I've mentioned before that I don't live or work in California, and right now, I'm feeling pretty good about that. The state budget there has tipped from 'tragedy' to 'farce,' with devastating consequences for public higher ed. From what I can tell as a non-native, it looks like a pair of structural flaws in state government -- two-thirds majorities needed for budgets, and a non-system of government-by-referendum -- have collided with the Great Recession to force a crisis. Since cc funding there doesn't apparently include local tax support, and the colleges themselves can't raise tuition individually, the only path left open to them is to reduce capacity to what the voters are apparently willing to pay for.
Yet at the exact same time, there's a crying need -- and a political push -- for an educated workforce, and cc's are often the lowest-cost and most accessible avenues to create that.
I see this in my own state. We don't export oil, and the old manufacturing base isn't coming back. If there's going to be a sustainable middle class in the future, it will have to have skills. But the very places adults can go to get those skills are taking nasty cuts.
The disjuncture between national policy and state control leads to some very weird outcomes on the ground. In many states, 'stimulus' funding is being consumed almost entirely by existing deficits, since states aren't allowed to run deficits. (Some do, but they aren't supposed to.) When the Feds are pushing the accelerator while the states are slamming on the brakes, it shouldn't be surprising that we're experiencing some jarring fits and starts. There's a really basic structural flaw here, and California just happens to be highlighting it.
Why don't we have a national system for higher ed?
In a way, local or state reluctance to invest in higher ed makes a certain degree of sense. Young, newly-educated people have a way of leaving. At the national level, that's a good thing; we want the talent to go where the opportunities are. But locally, explaining to the folks who aren't going anywhere why they should subsidize other people getting the hell out of Dodge can be a tough sell. ("Let's face it -- this place is a real shithole!" You don't hear too many campaign speeches saying that.) Why, say, Buffalo should prepare its best and brightest to get out of Buffalo is a real question.
But the "we don't capture the gains" objection largely fades away at the Federal level. Most of the new grads who leave the state of their alma mater -- itself a minority -- don't leave the country. On a national level, we do capture the gains.

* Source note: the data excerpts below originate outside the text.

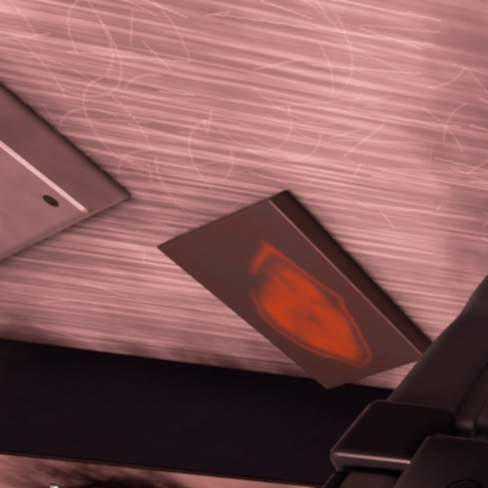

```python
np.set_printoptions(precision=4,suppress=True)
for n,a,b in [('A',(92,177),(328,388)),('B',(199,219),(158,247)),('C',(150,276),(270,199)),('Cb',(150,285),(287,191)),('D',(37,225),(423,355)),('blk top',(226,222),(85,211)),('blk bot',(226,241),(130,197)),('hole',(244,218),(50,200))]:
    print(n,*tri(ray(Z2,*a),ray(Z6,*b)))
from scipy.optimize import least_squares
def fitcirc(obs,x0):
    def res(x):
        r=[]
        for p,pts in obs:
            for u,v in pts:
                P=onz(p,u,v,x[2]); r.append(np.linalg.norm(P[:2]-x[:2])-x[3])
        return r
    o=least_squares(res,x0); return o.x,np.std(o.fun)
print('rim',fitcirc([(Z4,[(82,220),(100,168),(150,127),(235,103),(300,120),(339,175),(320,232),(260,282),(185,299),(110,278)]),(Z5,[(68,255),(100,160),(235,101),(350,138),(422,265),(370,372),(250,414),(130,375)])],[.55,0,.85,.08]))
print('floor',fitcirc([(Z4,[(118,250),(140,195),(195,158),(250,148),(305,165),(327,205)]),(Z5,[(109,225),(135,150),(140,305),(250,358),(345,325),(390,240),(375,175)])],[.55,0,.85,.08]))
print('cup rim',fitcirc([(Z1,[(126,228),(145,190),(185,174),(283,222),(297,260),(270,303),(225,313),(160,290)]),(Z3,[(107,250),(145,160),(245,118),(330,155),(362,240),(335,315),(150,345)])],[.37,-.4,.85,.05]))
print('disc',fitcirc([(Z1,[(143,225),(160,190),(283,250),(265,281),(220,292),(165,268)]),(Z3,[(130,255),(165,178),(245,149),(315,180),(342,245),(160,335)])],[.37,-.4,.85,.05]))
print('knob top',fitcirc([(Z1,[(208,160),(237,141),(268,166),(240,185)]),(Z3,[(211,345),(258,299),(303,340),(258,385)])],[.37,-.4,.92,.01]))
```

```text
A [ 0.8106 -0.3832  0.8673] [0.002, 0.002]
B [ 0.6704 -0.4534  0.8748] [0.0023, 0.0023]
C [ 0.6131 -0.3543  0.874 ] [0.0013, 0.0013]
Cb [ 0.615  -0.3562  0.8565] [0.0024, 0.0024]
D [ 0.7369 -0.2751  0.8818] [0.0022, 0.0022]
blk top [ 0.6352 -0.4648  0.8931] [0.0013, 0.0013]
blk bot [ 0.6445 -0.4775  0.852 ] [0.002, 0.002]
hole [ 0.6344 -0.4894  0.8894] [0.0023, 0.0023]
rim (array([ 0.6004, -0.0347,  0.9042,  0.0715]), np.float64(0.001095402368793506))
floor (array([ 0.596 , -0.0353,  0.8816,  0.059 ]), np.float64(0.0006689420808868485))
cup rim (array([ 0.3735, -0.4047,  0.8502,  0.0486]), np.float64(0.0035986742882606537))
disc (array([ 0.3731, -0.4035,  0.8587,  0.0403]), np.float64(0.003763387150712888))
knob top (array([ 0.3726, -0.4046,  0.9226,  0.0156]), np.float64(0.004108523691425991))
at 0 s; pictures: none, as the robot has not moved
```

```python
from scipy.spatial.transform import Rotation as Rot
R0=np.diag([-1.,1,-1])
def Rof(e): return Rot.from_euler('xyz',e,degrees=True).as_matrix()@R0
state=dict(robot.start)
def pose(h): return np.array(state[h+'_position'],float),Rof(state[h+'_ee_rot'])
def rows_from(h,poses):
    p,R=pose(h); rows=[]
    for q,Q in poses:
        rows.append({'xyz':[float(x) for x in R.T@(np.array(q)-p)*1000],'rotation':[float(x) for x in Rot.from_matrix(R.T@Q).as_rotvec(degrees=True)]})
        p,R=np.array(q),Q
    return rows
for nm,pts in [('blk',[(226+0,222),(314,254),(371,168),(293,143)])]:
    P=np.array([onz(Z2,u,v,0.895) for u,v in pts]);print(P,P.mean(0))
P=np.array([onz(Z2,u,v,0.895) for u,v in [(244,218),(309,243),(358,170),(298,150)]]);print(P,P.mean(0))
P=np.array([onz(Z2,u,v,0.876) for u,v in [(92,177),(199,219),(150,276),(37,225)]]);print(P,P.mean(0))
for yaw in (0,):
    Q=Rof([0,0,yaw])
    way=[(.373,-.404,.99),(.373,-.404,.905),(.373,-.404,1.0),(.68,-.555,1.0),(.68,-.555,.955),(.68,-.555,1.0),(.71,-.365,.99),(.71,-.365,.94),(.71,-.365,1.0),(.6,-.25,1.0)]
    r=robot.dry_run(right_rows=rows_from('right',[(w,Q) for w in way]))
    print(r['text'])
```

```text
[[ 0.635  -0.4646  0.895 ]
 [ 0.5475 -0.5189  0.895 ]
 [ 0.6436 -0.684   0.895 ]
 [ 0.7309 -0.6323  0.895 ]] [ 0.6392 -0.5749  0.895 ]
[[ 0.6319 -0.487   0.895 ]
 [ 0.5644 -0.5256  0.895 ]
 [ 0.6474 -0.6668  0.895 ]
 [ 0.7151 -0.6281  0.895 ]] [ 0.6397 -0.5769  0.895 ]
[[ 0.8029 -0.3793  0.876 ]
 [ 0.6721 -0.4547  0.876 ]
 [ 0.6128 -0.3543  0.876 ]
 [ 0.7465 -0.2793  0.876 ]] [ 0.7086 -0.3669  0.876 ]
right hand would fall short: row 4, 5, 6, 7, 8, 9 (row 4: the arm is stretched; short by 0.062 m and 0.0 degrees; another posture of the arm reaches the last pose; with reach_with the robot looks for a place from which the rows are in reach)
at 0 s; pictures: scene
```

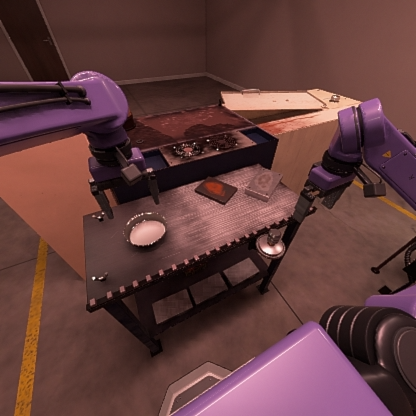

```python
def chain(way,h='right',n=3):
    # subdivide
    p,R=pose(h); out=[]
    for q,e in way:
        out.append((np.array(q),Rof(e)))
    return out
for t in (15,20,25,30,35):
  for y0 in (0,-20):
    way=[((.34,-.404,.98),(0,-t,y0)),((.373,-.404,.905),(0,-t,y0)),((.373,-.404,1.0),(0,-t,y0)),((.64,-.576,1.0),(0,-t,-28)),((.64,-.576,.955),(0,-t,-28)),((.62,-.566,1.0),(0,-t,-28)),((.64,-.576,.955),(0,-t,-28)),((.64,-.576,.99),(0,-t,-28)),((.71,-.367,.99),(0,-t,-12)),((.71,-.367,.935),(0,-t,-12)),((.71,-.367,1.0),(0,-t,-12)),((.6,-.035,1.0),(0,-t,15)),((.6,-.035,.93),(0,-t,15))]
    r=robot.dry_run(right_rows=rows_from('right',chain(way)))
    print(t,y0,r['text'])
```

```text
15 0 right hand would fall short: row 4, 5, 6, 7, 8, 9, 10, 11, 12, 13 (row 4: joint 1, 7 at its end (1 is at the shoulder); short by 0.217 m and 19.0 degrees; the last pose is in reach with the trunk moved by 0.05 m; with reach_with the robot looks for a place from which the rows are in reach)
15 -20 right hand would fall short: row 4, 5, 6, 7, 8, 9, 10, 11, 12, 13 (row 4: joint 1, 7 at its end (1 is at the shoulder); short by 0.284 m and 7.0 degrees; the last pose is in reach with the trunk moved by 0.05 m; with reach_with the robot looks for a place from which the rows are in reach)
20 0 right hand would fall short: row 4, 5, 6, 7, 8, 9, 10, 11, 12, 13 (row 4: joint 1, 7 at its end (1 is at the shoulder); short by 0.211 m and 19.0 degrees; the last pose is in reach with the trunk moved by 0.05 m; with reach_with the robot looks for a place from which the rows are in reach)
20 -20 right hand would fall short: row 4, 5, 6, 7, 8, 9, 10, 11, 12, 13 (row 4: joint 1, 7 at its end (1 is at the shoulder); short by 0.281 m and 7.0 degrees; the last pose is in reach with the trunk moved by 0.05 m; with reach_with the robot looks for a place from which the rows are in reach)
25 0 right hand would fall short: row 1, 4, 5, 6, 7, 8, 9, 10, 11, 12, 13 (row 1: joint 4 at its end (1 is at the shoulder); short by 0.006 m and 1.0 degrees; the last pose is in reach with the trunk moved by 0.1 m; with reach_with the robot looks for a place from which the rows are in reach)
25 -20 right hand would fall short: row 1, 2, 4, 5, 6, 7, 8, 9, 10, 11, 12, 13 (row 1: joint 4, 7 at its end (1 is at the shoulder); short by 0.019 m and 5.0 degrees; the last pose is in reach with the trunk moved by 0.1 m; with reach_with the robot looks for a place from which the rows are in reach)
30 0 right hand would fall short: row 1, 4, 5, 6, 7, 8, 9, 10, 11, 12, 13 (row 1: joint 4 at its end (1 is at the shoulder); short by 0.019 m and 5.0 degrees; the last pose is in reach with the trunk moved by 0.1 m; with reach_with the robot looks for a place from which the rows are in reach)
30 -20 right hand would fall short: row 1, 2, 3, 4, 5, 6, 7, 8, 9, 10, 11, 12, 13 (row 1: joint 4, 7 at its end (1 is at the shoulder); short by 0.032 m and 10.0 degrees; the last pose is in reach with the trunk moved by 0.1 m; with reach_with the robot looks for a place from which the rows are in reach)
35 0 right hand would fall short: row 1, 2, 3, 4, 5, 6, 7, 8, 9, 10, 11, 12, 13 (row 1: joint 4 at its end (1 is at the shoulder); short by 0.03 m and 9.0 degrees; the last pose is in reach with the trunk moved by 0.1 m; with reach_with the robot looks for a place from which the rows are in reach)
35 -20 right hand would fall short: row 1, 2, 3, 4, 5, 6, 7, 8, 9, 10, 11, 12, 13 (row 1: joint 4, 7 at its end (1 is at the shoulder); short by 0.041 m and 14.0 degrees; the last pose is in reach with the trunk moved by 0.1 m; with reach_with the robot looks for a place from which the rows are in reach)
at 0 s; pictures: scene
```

In a way, we're backing into a Federal system. As the percentage of public higher ed budgets covered by state support has decreased, most of the costs have shifted to students. Since so much of student financial aid is Federal, we're effectively replacing state money with Federal. But we're doing it in a context in which states set the ground rules. A Keynesian burst at the Federal level gets neutered on the ground by state-level deficit hawks. (I don't know if it's possible to neuter a burst, or if hawks know how to neuter anything, but bear with me.) Nationalizing the system would allow the rules to match the emerging logic of the system. And it wouldn't be 'socializing,' since these are public institutions already. It would just relocate them to a level of government that can actually handle them.
So, wise and worldly readers, what do you think? Should we move public higher ed to a national system?